Germany to Halt Nuclear Power Production by 2022 By JUDY DEMPSEY and JACK EWING, New York Times, May 30, 2011 BERLIN — The German government agreed on Monday morning to phase out nuclear power by 2022 in a move that could have far reaching consequences for Europe’s largest economy. “It’s definite,” Environment Minister Norbert Röttgen said after marathon talks held at the chancellery. “The latest end of the last three nuclear plants is 2022.” The government said the country’s oldest nuclear power plants will remain permanently closed. Seven plants were shut down in March after the in Japan and one plant had been taken off the grid earlier.

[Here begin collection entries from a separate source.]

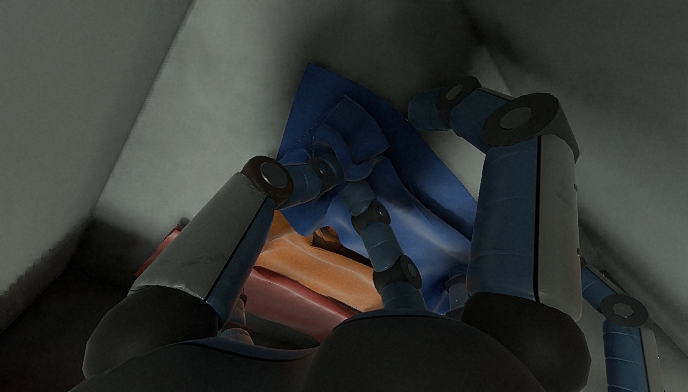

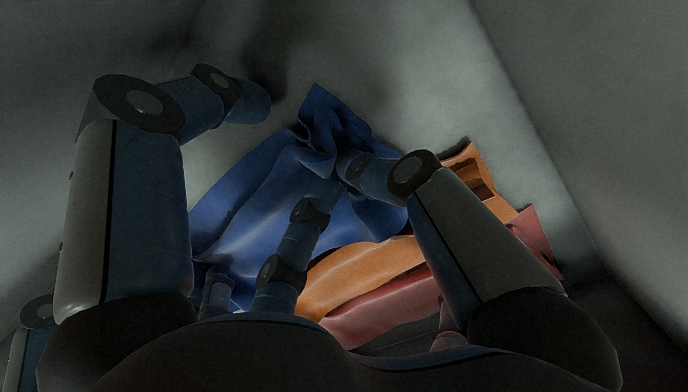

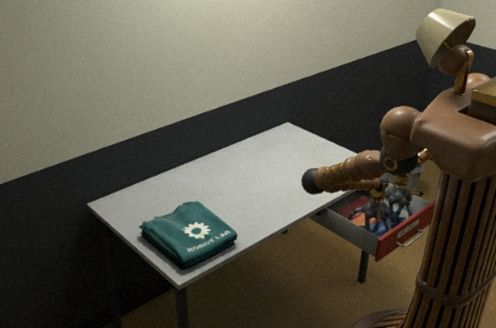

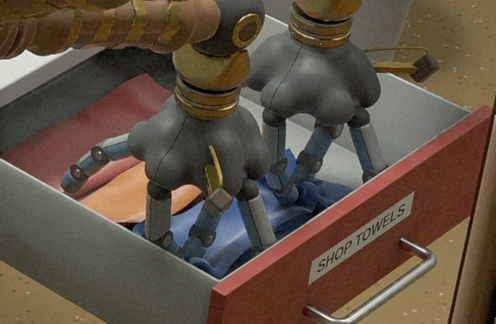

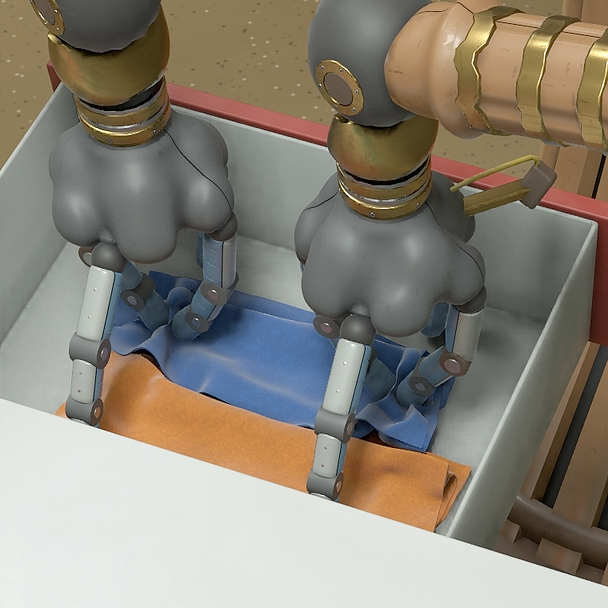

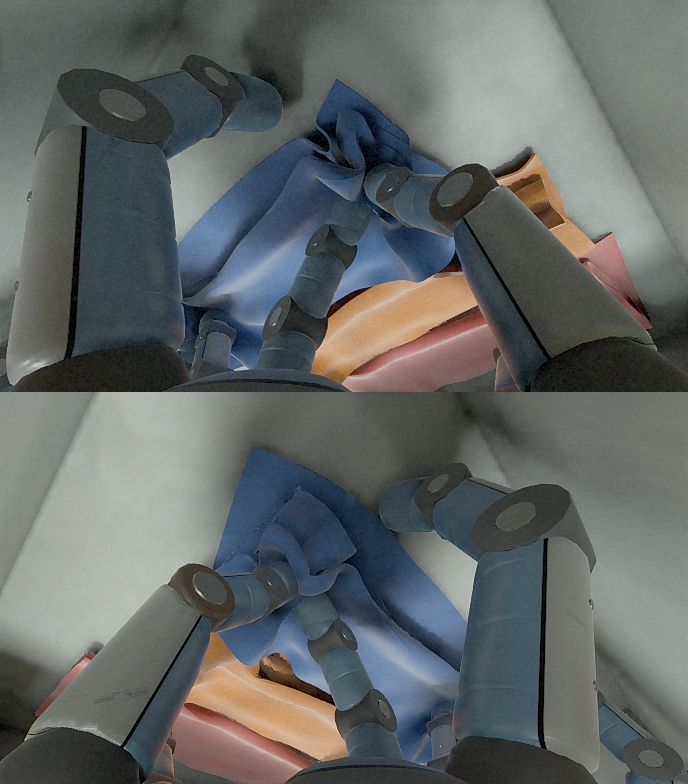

The government intends to phase out the remaining nine plants according to their age with the older facilities shutting down over the next few years and the newest ones by in 2022.
Chancellor Angela Merkel, who has been trying to cope with a sharp shift in public attitudes toward nuclear power since the crisis at the Fukushima Daiichi plant after the March 11 Japanese earthquake and tsunami was reacting to a report submitted Monday by the so-called Ethics Commission for Secure Energy. “We want the electricity of the future to be safe, but also to remain reliable and affordable,” she said in a statement on the government Web site.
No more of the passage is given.